I. The wandering of the Israelites was all a parable. It was, if we may trust apostolic teachings, all a Divine shadow of that great invisible and spiritual society, the yet more mysterious Ecclesia, "the Church throughout all ages" on its mighty march through time, with all its attendant omens and prodigies, for such is the Church everywhere, a witness in the wilderness; such, indeed, is the Church; such are all its varieties of ordinance. It is the perpetual remonstrance against the sufficiency of the seen and temporal; it is a perpetual witness for the unseen and eternal; it is a perpetual testimony for the existence of a spiritual perpetuity and continuity; it is a mysterious procession; infinite aspirations are infused in the soul of man. The tabernacle of the testimony is the story of the Church and the soul a witness for faith. A world with no tabernacle of Divine testimony has a philosophy which only sees the worst, which goes on declaring its dreary monologue that this is the worst of all possible worlds, that sleep is better than waking, and death is better than sleep. In the presence of such thoughts, the sky shuts down upon us, there is no motive in life; as Emerson well says, "This low and hopeless spirit puts out the eyes, and such scepticism is slow suicide."

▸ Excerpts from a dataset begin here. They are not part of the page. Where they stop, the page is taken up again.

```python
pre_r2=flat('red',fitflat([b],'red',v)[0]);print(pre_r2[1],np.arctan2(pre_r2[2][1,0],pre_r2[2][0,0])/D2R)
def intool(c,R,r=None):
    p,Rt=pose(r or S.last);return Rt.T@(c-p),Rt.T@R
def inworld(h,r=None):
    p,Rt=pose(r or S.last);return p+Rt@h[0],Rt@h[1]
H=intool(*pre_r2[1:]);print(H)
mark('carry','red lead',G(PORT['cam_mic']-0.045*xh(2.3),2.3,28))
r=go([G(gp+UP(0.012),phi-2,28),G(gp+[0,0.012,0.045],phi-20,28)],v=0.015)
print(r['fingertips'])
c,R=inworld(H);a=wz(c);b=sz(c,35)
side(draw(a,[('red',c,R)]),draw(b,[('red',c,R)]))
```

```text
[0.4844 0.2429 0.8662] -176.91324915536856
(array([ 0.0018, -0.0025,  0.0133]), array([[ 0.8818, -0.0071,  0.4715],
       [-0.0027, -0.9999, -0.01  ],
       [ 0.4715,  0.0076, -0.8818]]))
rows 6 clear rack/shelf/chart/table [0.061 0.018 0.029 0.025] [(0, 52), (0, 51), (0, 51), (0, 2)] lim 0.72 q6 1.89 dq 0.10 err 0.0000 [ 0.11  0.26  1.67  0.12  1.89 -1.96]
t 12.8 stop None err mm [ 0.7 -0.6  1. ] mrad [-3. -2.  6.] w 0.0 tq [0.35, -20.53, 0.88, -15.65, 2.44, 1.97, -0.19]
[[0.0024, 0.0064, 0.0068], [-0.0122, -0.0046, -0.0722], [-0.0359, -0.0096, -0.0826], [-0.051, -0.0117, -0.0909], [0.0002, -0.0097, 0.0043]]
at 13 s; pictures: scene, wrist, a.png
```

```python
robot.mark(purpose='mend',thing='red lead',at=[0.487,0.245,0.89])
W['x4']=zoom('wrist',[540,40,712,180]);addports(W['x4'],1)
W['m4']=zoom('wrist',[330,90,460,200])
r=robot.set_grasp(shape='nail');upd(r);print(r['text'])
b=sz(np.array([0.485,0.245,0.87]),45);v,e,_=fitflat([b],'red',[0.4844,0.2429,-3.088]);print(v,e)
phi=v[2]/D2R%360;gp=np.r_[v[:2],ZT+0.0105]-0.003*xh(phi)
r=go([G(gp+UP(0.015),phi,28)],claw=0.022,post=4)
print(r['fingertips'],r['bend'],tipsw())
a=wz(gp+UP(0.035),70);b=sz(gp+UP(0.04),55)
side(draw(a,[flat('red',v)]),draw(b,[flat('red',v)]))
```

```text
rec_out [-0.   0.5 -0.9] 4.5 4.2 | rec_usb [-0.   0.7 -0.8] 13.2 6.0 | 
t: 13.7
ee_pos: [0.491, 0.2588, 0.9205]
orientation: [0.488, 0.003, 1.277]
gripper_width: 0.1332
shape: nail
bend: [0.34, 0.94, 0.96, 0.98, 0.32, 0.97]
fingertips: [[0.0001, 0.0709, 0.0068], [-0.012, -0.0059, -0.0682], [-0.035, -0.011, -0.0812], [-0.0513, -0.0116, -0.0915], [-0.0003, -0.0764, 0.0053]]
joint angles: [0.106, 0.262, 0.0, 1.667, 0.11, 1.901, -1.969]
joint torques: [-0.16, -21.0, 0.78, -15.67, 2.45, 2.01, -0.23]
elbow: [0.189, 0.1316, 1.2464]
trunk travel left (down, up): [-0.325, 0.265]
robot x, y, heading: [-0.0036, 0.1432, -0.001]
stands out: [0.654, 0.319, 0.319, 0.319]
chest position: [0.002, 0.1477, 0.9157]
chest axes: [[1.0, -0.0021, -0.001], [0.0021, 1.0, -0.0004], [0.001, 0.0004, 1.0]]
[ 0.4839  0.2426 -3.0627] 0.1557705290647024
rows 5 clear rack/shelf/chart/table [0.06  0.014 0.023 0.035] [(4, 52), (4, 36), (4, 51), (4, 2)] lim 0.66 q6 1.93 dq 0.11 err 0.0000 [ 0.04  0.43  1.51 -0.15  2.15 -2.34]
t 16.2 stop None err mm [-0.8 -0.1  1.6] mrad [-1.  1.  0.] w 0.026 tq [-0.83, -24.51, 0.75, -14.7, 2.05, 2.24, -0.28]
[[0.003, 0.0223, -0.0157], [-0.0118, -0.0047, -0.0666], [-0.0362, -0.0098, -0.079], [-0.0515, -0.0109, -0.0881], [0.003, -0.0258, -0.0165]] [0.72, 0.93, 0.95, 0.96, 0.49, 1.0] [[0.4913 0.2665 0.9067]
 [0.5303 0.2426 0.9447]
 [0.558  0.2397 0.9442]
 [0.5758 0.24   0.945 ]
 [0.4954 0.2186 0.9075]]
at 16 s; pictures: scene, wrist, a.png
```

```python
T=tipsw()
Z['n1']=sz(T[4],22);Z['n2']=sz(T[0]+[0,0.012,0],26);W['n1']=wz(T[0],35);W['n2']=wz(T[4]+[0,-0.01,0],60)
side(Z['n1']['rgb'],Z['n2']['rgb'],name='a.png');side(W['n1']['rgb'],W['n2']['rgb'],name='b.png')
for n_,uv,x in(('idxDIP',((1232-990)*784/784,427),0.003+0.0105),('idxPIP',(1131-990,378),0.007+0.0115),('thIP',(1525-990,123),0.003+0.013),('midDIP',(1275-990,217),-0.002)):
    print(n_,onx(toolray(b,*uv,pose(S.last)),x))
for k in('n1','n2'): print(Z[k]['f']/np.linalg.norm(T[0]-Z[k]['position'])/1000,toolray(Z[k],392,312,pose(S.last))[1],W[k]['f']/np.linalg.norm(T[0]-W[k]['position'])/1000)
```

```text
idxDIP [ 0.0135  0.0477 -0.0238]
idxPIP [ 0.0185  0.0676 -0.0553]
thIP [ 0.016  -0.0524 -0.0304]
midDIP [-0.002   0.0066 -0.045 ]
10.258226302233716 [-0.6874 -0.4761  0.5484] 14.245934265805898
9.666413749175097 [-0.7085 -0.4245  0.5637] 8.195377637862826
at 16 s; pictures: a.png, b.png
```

II. The pulpit has been through all the fluctuating ages a tabernacle of testimony in the wilderness. The pulpit is like that ancient tabernacle of my text, it rests, but it moves: it rests in the ancient truths it was instituted to announce. Christ is final; and, as has been truly said, "Christianity is a fixed quantity, not a fluxion, and Jesus Christ is all in all"; it is a spiritual universe; it has its immense and infinite announcements, which, like the definitions of mathematics and the numbers of arithmetic, are unchangeable and final we cannot go beyond them. We need no new Messiah; we shall find no wiser teacher, no more sufficient Saviour in any time to come. Christianity is complete, like the round globe and the blue sky. In giving to us the principles of the ultimate law of morality, He has exhausted the moral world of its treasures when He proclaims God for our Father. But what an unlimited progress is there in men's ideas and sentiments, and their application to religion; and should not the pulpit be the tabernacle of testimony to these, for the ideas of Christianity are progressive in the human mind? It is not the speculator but God Himself who goeth forth with our armies, who bids us to strike the tent and march forward to some spot where the future shall fulfil itself even as the past has been fulfilled.